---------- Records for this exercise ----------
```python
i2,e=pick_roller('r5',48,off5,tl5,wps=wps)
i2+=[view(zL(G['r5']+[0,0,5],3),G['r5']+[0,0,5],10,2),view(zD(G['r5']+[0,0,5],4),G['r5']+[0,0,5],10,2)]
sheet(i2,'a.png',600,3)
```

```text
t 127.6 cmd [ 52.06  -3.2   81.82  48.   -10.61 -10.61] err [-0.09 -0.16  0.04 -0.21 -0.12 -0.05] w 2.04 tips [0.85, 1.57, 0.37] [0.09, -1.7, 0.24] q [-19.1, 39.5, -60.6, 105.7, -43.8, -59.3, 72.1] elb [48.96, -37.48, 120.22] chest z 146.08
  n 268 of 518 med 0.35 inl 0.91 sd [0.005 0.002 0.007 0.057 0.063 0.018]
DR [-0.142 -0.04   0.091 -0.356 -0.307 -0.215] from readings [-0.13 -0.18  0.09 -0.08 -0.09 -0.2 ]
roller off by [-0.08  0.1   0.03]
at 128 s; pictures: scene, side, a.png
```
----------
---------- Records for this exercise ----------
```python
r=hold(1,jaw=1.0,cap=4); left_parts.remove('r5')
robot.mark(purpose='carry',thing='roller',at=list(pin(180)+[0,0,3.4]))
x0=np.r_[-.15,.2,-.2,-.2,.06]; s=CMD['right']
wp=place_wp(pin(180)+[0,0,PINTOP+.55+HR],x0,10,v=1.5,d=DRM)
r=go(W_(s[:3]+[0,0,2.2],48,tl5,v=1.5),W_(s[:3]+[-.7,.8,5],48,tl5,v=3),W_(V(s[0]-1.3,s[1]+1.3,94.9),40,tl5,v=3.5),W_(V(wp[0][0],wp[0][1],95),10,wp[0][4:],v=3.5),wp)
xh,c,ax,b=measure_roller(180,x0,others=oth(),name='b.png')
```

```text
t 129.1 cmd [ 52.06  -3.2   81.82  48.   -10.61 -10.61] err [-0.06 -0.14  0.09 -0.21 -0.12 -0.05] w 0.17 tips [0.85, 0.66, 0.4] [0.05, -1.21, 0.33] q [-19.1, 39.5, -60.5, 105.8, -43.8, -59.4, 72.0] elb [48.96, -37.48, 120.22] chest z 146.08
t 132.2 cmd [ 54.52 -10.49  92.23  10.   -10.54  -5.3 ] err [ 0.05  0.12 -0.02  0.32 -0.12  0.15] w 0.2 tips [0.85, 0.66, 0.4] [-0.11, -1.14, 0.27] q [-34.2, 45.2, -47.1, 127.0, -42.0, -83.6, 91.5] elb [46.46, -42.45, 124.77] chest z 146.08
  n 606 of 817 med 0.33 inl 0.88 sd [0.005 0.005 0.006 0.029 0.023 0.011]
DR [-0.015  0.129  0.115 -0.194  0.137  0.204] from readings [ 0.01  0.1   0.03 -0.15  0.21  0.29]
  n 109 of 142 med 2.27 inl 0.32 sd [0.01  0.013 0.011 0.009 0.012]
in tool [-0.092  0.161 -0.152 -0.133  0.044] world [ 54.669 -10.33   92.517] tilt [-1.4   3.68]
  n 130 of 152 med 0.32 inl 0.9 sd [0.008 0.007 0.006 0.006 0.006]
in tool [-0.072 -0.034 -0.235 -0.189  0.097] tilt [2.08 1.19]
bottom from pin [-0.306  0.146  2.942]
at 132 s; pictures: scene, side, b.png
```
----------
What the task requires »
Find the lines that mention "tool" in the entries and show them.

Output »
in tool [-0.092  0.161 -0.152 -0.133  0.044] world [ 54.669 -10.33   92.517] tilt [-1.4   3.68]
in tool [-0.072 -0.034 -0.235 -0.189  0.097] tilt [2.08 1.19]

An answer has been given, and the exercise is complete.